Los caminos divergentes de supervivencia
La minería ahora opera dentro de dos realidades económicas distintas:
Nivel Uno—Potencias Industriales: Empresas como Marathon y Riot poseen flotas de hardware eficientes, tarifas de energía negociadas y flexibilidad en sus balances. Su punto de equilibrio en efectivo ronda los $50,000 BTC. Hoy, obtienen más de $40,000 en ganancias en efectivo por moneda. Si logran beneficios contables depende de la apreciación futura de bitcoin y de su capacidad para refinanciar gastos de capital.
Nivel Dos—El Resto: Estos operadores enfrentan un abismo. Sus costos totales—efectivo más acumulaciones—rango de $90,000 a $110,000 por BTC. A precios spot de $90.64K, ya están en quiebra económica en base a costos totales. Siguen minando porque en efectivo no han llegado a ser negativos, pero sus balances soportan pérdidas en papel crecientes.
¿Qué se rompe primero: el precio o el acceso a capital?
A los niveles de precios actuales, el sistema parece estable—los mineros siguen minando, bitcoin sigue produciéndose, y la cadencia de bloques de 10 minutos persiste. Pero este equilibrio se basa en una suposición frágil: que los mineros no vendan en pánico sus holdings.

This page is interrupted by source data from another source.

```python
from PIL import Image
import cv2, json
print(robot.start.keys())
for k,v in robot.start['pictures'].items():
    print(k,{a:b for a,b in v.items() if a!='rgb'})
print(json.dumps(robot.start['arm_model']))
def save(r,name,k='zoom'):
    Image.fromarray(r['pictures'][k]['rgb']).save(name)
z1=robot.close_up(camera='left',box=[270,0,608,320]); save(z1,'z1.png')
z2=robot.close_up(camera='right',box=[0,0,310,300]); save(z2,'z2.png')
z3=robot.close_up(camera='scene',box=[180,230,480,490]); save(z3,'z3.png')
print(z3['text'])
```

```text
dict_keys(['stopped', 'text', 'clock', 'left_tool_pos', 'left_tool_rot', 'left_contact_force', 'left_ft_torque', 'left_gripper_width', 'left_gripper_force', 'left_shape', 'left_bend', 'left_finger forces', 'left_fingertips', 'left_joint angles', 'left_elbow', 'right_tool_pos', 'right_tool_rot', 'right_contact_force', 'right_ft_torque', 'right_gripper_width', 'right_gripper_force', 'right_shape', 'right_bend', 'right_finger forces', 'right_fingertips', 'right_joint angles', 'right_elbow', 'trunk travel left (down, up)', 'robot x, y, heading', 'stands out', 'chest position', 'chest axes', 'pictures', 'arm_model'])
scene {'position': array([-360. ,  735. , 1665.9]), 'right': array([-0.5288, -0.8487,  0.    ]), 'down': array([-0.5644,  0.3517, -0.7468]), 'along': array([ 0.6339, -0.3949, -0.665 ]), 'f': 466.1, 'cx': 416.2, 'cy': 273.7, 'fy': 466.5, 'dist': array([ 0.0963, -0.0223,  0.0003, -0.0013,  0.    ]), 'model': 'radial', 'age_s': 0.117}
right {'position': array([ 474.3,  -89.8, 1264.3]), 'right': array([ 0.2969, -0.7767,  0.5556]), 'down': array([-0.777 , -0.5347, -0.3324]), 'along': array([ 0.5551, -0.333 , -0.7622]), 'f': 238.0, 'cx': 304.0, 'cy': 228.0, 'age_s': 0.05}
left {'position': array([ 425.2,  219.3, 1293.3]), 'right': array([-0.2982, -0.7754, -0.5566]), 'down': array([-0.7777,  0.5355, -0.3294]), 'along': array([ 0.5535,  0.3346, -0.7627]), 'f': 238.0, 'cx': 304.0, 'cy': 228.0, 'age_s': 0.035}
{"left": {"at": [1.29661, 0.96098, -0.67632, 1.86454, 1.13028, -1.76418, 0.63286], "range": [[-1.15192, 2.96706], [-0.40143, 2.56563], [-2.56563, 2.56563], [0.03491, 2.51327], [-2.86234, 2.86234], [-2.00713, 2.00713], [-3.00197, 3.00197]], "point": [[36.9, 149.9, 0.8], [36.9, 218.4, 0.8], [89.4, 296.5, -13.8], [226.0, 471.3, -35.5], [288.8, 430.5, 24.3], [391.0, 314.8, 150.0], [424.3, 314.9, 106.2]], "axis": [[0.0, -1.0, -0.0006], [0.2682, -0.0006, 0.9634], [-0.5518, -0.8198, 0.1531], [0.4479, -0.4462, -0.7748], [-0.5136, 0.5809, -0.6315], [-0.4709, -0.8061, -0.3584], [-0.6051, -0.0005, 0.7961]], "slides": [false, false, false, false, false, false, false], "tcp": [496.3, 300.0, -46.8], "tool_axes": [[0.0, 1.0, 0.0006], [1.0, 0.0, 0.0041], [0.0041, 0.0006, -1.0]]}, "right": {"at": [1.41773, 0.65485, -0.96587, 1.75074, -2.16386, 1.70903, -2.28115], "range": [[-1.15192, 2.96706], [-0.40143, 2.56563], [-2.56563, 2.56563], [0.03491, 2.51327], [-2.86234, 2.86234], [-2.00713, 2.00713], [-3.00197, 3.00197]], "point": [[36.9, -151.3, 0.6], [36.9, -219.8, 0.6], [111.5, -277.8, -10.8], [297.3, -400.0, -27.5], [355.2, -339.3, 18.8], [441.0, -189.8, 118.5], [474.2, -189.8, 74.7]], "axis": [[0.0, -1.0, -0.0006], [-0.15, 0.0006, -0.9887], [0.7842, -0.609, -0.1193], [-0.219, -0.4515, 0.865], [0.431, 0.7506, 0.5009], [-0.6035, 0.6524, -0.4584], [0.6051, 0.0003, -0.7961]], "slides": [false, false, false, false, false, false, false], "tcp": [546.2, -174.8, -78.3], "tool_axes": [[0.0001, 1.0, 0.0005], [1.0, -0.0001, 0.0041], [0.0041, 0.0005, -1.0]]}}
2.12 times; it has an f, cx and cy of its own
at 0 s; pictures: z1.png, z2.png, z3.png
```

Si BTC cae más, o si los mercados de capital se cierran de repente a los mineros, la dinámica se invertirá violentamente. Una liquidación forzada empujaría a los mineros más allá de sus umbrales de equilibrio en efectivo. La máquina de crecimiento se detendría. Los mineros tendrían que diversificarse en servicios auxiliares o enfrentarse a la extinción.
Por ahora, el margen de seguridad permanece. Pero por poco.